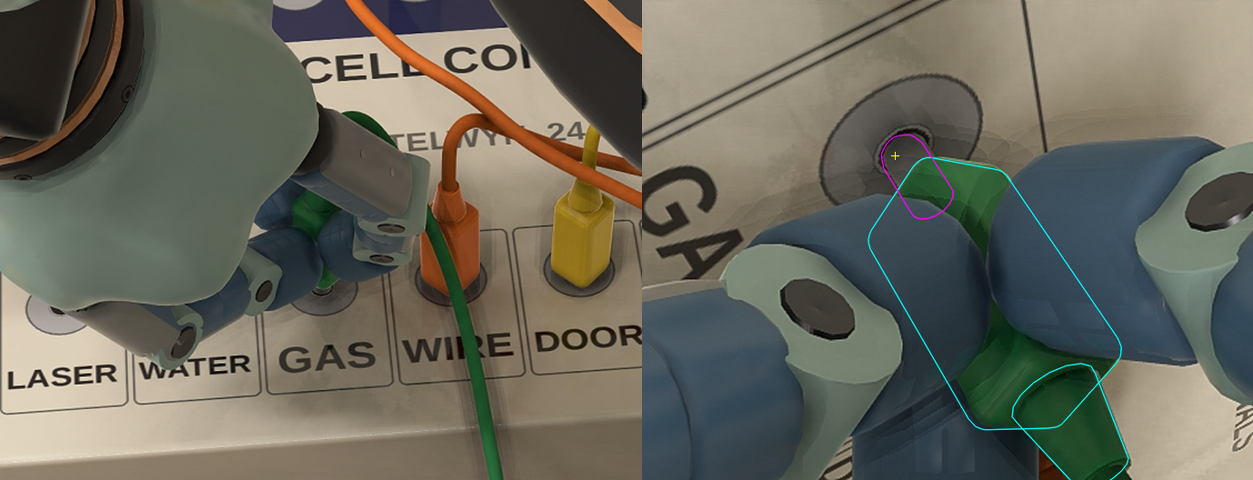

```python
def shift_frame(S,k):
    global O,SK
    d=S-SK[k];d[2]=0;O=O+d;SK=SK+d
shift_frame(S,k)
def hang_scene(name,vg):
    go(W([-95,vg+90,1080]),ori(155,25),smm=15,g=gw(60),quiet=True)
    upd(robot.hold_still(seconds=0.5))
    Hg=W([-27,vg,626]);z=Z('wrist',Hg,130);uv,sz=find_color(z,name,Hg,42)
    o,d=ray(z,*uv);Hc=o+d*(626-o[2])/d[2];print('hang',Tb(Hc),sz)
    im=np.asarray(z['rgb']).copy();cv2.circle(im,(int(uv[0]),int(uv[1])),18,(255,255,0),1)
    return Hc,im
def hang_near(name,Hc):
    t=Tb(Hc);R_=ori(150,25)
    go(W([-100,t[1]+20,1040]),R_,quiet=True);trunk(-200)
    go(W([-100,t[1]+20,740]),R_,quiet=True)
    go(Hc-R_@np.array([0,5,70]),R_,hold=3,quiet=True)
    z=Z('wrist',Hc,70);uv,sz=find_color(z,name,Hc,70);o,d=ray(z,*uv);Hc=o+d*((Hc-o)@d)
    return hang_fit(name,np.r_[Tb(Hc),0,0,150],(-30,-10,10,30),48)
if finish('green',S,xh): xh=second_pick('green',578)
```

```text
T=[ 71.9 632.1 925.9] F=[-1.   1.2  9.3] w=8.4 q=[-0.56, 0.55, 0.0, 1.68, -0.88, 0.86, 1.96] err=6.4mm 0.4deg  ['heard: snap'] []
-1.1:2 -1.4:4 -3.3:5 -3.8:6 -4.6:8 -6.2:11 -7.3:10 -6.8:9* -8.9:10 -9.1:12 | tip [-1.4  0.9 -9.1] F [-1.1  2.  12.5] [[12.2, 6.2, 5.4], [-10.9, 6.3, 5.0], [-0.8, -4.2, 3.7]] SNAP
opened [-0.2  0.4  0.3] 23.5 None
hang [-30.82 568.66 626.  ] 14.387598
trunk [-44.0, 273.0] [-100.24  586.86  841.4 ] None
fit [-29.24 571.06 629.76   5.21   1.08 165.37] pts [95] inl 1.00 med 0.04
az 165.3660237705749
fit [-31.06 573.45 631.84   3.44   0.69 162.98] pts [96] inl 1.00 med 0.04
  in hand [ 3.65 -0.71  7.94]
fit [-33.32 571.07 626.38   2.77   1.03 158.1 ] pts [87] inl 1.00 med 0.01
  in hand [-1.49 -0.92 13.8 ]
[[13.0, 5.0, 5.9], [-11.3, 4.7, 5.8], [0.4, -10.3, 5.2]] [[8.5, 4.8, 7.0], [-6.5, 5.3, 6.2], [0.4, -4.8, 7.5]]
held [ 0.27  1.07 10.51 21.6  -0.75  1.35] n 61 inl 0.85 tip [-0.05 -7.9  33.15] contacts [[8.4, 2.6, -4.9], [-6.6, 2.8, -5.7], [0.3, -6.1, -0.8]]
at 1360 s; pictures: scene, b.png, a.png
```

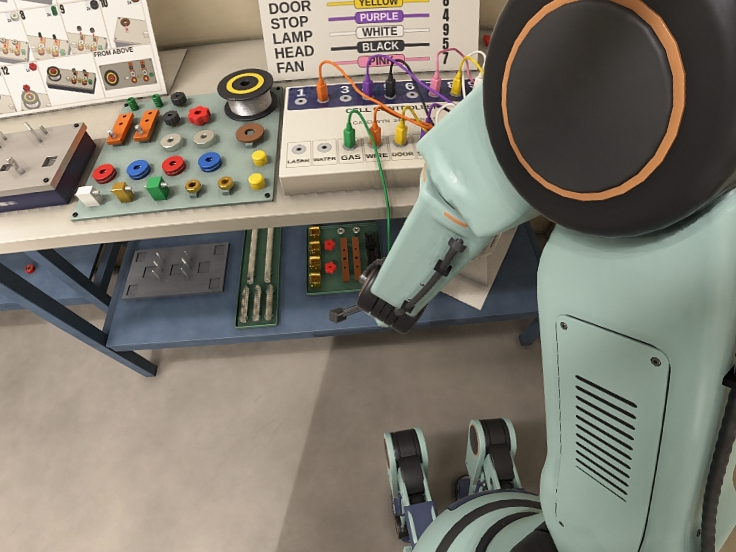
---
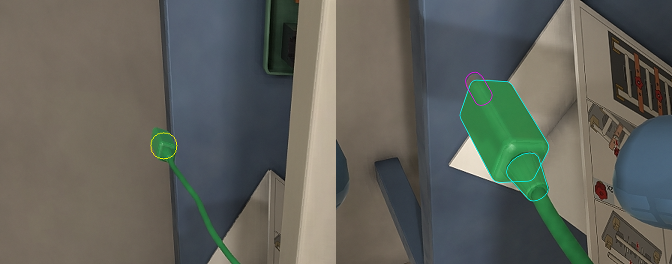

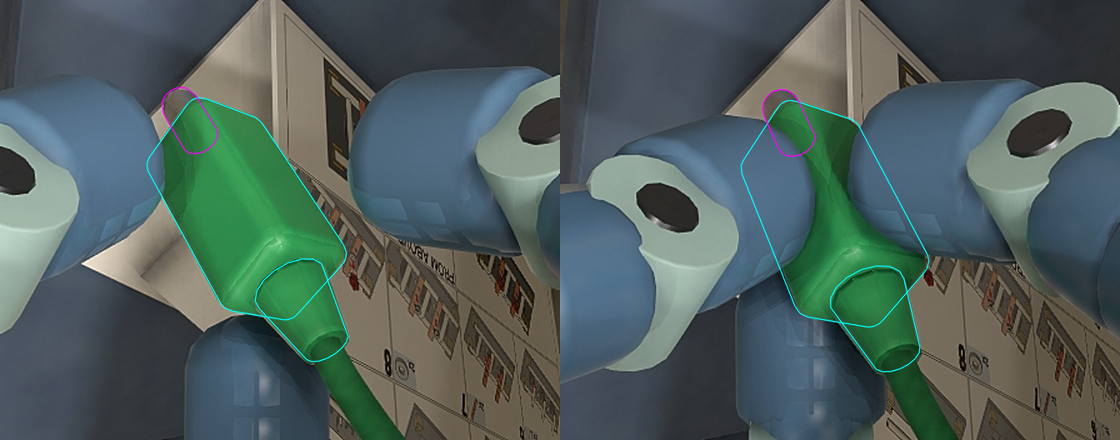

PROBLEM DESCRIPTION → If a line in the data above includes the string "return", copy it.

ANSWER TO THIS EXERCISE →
    return Hc,im
    return hang_fit(name,np.r_[Tb(Hc),0,0,150],(-30,-10,10,30),48)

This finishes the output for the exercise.